Share

Tak Ingin seperti yang Lain, Akmal Marhali Sebutkan Proses Investigasi yang Dilakukan TGIPF soal Insiden Stadion Kanjuruhan

Dimas Khaidar, Okezone · Kamis 06 Oktober 2022 10:47 WIB
https: img.okezone.com content 2022 10 06 49 2681678 tak-ingin-seperti-yang-lain-akmal-marhali-sebutkan-proses-investigasi-yang-dilakukan-tgipf-soal-insiden-stadion-kanjuruhan-moBEDgYfNQ.jpg Tak ingin seperti yang lain, Akmal Marhali sebut proses investigasi yang dilakukan TGIPF soal insiden Stadion Kanjuruhan (Foto: Avirista Midaada/MPI)

AKMAL Marhali membeberkan proses investigasi yang sudah dilakukan Tim Gabungan Independen Pencari Fakta (TGIPF) semenjak dibentuk untuk menangani tragedi Stadion Kanjuruhan. Pengamat olahraga yang tergabung dalam keanggotaan TGIPF, Akmal Marhali, mengaku hati-hati untuk melakukan semua tindakan dan tidak ingin langsung mengumumkan penemuan tim TGIPF.

Tragedi Stadion Kanjuruhan menjadi insiden paling mencekam di dunia sepakbola, bahkan menjadi yang ke dua dunia. Insiden berdarah itu terjadi pascalaga Arema FC vs Persebaya Surabaya dalam lanjutan pekan ke-11 Liga 1 2022-2023, Sabtu 1 Oktober 2022 malam WIB.

Arema FC yang berlaga sebagai tuan rumah harus menelan kekalahan dari Persebaya Surabaya 2-3. Aremania yang kecewa pun turun ke lapangan untuk meluapkan kekecewaan mereka.

Tim pengaman yang mencoba mengamankan situasi pun menembakkan gas air mata ke lapangan. Nahas, gas air mata itu tidak hanya ditembakkan ke lapangan melainkan juga ke tribun penonton.

BACA JUGA:Ketum PSSI Tak Kunjung Mundur, Tagar #IwanBuleOut Semakin Tersebar di Media Sosial

Suporter yang panik pun berdesak-desakan untuk keluar dari stadion. Alhasil sesak, desak-desakan, serta terinjak-injak menjadi salah satu faktor banyaknya korban berjatuhan di Stadion Kanjuruhan yang mana diperkirakan mencapai 125 orang meninggal dunia.

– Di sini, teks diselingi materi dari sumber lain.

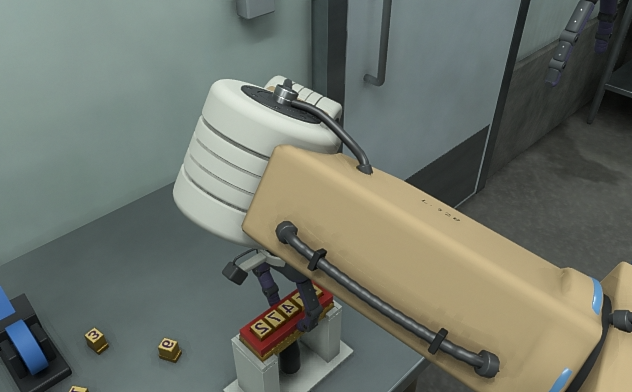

Setelah tragedi tersebut, tim investigasi pemerintah pun dibentuk. Tim Gabungan Independen Pencari Fakta (TGIPF) diberikan tugas untuk melakukan investigasi dan mencari fakta tentang apa yang sebenarnya terjadi di Stadion Kanjuruhan.

Salah satu anggota TGIPF, Akmal Marhali mengatakan proses yang sudah dilakukan tim investigasi yang dibentuk pemerintah itu. Ia mengatakan bahwa timnya sudah melakukan rapat dan melakukan pengumpulan fakta terlebih dahulu.

Arema FC

“Kita kan baru dibentuk, kita sudah mengadakan rapat marathon, kemarin aja dari pagi sampai tengah malam kita masih rapat marathon. Yang kita lakukan sampai saat ini adalah pengumpulan fakta dulu, fakta empirik kemudian data-data primer, sekunder, tersier, yang kemudian nanti diolah menjadi bahan-bahan investigasi,” kata Akmal Marhali kepada MNC Portal Indonesia, Kamis (6/10/2022).

Lebih lanjut, Akmal Marhali mengatakan tim TGIPF harus hati-hati melakukan investigasi lantaran banyak juga tim investigasi yang dibentuk dari bergabai instansi. Ia mengatakan tidak ingin mencari panggung yang ketika sudah menemukan sesuatu langsung diumumkan dan tidak diverifikasi terlebih dahulu.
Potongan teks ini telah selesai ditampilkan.